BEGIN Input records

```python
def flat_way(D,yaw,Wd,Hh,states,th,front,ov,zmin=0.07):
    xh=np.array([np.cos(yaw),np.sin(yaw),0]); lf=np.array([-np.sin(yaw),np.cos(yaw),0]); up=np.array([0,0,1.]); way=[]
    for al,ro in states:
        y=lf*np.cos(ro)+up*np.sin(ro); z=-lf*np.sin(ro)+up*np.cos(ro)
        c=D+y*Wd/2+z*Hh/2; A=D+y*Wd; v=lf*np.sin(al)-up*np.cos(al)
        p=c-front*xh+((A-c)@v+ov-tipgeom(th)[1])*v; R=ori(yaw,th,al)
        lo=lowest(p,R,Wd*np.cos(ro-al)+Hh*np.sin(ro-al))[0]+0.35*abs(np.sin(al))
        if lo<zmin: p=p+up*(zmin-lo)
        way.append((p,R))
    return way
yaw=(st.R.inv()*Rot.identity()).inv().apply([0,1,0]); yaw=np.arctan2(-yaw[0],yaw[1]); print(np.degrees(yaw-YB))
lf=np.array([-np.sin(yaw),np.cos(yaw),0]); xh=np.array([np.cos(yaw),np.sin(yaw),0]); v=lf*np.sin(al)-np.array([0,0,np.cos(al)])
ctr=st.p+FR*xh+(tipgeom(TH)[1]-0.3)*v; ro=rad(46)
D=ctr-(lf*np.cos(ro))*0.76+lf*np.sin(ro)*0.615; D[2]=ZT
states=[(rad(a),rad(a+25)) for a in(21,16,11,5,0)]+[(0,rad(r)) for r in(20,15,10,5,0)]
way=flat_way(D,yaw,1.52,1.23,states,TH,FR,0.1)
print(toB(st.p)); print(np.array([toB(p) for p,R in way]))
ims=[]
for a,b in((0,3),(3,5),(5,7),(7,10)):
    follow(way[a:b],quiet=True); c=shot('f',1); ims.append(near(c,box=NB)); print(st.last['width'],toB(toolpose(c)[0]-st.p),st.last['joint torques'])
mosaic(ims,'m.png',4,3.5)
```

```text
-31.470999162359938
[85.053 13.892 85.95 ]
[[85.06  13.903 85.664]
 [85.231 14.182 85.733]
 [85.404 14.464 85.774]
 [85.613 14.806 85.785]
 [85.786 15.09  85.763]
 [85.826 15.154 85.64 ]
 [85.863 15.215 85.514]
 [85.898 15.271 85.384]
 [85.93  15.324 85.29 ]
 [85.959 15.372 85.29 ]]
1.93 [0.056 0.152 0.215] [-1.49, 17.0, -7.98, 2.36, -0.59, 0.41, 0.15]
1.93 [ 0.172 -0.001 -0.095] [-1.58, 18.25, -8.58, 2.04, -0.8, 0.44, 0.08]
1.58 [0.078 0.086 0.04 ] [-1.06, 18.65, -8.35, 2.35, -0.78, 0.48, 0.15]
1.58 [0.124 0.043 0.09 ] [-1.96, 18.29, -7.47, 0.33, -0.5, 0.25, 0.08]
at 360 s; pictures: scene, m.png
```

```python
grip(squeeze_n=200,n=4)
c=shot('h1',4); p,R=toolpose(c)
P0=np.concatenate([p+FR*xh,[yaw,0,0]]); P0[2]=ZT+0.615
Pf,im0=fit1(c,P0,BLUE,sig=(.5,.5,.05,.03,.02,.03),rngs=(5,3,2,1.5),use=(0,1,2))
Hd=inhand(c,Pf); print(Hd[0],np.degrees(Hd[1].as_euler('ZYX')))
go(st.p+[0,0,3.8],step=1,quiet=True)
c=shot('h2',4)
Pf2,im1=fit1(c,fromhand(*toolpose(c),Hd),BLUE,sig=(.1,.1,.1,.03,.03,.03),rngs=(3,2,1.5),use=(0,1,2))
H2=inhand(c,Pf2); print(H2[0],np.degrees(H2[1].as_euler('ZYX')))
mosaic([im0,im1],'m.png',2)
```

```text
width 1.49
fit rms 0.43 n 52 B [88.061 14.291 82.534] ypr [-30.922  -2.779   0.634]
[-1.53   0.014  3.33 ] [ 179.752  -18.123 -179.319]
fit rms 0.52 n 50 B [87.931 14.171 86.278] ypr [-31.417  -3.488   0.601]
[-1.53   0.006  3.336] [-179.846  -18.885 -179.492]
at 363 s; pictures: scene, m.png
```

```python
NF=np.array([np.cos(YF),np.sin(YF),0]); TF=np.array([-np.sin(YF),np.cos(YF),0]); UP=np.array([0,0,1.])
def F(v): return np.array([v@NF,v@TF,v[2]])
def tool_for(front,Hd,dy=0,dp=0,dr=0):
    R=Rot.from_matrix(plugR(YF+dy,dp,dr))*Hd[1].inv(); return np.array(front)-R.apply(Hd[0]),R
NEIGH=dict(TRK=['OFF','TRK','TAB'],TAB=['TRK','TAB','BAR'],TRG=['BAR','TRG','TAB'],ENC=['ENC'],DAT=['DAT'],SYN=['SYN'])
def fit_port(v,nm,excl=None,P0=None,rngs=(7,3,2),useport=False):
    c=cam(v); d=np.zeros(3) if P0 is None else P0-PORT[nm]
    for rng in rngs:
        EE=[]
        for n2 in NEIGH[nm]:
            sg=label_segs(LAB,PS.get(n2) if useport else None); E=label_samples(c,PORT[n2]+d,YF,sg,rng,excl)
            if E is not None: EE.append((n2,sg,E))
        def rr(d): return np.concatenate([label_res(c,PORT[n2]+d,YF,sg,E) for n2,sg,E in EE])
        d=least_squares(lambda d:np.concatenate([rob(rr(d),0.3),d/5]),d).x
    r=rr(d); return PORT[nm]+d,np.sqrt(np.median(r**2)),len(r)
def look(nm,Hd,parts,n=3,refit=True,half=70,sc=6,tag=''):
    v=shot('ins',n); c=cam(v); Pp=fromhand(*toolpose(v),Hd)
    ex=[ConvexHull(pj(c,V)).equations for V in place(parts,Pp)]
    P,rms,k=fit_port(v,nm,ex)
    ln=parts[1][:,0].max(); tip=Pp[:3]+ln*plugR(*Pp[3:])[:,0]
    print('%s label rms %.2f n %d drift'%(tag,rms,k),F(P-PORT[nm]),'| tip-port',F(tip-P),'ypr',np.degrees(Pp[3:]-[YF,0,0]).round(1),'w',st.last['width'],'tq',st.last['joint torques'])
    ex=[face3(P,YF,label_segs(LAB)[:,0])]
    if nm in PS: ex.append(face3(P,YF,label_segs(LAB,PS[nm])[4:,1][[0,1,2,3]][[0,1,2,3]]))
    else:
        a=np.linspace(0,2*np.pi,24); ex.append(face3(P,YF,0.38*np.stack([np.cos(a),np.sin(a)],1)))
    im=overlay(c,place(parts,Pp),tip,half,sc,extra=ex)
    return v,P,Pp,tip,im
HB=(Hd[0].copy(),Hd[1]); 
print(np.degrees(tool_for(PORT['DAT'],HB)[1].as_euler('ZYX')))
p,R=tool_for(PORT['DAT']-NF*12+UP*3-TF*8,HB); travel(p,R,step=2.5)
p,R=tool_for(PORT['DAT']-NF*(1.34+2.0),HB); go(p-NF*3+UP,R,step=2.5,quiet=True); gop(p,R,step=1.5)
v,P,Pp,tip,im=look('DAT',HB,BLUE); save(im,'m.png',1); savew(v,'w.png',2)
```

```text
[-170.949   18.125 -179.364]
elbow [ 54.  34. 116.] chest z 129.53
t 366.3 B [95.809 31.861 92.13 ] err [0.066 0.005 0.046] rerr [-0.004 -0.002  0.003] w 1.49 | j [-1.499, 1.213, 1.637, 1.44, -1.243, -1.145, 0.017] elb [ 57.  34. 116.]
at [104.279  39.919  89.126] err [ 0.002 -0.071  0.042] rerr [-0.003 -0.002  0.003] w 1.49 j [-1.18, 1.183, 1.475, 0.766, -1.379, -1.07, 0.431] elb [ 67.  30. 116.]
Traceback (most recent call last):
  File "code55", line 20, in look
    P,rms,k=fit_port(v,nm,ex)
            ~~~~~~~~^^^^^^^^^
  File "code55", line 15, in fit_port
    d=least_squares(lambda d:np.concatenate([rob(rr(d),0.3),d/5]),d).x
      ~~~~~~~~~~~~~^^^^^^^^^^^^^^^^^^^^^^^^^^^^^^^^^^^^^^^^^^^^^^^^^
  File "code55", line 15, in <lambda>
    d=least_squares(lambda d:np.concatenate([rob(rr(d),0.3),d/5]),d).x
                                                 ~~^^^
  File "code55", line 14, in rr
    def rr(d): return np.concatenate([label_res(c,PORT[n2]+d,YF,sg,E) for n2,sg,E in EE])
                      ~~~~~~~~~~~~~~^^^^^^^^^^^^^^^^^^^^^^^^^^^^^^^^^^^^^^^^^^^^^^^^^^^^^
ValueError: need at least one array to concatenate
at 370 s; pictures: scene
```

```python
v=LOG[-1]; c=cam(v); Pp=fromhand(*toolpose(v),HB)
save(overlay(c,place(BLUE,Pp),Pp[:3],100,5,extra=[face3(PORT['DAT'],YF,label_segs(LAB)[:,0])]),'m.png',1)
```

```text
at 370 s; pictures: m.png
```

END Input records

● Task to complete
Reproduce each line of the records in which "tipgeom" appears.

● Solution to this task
        p=c-front*xh+((A-c)@v+ov-tipgeom(th)[1])*v; R=ori(yaw,th,al)
ctr=st.p+FR*xh+(tipgeom(TH)[1]-0.3)*v; ro=rad(46)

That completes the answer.